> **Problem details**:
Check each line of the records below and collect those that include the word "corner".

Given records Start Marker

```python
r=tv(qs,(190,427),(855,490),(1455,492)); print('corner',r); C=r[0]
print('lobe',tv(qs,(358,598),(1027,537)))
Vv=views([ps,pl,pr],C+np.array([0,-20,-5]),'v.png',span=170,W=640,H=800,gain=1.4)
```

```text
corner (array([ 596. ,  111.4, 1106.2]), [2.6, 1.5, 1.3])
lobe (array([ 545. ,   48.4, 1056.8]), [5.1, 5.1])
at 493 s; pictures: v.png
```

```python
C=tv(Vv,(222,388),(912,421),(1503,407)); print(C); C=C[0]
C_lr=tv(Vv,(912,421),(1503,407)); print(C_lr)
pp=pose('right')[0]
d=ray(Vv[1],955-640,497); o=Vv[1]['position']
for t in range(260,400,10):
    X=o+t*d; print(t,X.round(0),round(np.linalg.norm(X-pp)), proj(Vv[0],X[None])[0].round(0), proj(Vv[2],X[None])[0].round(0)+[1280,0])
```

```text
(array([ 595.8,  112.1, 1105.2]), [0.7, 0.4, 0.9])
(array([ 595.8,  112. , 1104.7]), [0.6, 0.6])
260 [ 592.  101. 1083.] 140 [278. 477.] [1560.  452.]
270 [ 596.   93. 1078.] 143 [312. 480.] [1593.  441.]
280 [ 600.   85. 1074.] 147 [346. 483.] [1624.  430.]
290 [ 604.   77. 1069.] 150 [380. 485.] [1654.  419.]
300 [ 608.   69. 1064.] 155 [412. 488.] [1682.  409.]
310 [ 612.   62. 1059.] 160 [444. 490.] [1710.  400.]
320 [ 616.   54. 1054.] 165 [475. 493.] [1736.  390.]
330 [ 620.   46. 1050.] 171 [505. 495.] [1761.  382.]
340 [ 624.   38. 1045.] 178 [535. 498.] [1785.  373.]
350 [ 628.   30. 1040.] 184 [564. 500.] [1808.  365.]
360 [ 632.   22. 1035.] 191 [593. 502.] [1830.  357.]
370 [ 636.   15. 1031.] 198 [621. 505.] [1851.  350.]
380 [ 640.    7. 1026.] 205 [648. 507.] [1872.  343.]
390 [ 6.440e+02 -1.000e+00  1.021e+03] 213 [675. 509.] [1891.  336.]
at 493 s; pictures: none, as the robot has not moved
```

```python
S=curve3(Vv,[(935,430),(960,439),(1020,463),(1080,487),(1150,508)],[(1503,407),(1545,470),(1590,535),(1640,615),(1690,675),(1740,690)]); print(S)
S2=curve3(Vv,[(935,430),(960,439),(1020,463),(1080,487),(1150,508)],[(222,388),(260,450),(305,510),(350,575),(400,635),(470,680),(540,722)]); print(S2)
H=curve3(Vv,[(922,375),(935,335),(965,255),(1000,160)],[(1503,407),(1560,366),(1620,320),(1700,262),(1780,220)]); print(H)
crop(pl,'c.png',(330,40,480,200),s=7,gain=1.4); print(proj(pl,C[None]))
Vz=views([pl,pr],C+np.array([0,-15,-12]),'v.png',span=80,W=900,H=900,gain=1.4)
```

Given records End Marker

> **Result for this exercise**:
r=tv(qs,(190,427),(855,490),(1455,492)); print('corner',r); C=r[0]
corner (array([ 596. ,  111.4, 1106.2]), [2.6, 1.5, 1.3])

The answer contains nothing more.